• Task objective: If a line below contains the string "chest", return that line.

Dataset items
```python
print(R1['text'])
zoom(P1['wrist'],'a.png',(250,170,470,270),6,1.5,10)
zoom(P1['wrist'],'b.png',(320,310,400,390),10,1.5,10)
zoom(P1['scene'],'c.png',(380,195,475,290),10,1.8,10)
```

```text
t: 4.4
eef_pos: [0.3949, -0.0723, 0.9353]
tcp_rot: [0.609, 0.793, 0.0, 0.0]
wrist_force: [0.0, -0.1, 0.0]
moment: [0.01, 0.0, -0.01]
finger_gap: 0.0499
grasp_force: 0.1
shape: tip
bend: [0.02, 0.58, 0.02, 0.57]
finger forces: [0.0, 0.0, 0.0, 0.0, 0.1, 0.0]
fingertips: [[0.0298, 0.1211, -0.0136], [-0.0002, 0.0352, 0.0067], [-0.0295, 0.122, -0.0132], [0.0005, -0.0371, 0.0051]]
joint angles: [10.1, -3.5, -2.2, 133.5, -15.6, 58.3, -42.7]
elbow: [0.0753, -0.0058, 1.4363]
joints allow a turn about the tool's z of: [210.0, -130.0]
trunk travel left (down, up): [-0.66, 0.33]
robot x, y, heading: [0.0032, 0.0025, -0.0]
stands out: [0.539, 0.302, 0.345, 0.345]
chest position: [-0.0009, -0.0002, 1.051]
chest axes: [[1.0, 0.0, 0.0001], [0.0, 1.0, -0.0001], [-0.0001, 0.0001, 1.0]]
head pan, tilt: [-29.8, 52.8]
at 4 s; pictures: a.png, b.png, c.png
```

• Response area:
chest position: [-0.0009, -0.0002, 1.051]
chest axes: [[1.0, 0.0, 0.0001], [0.0, 1.0, -0.0001], [-0.0001, 0.0001, 1.0]]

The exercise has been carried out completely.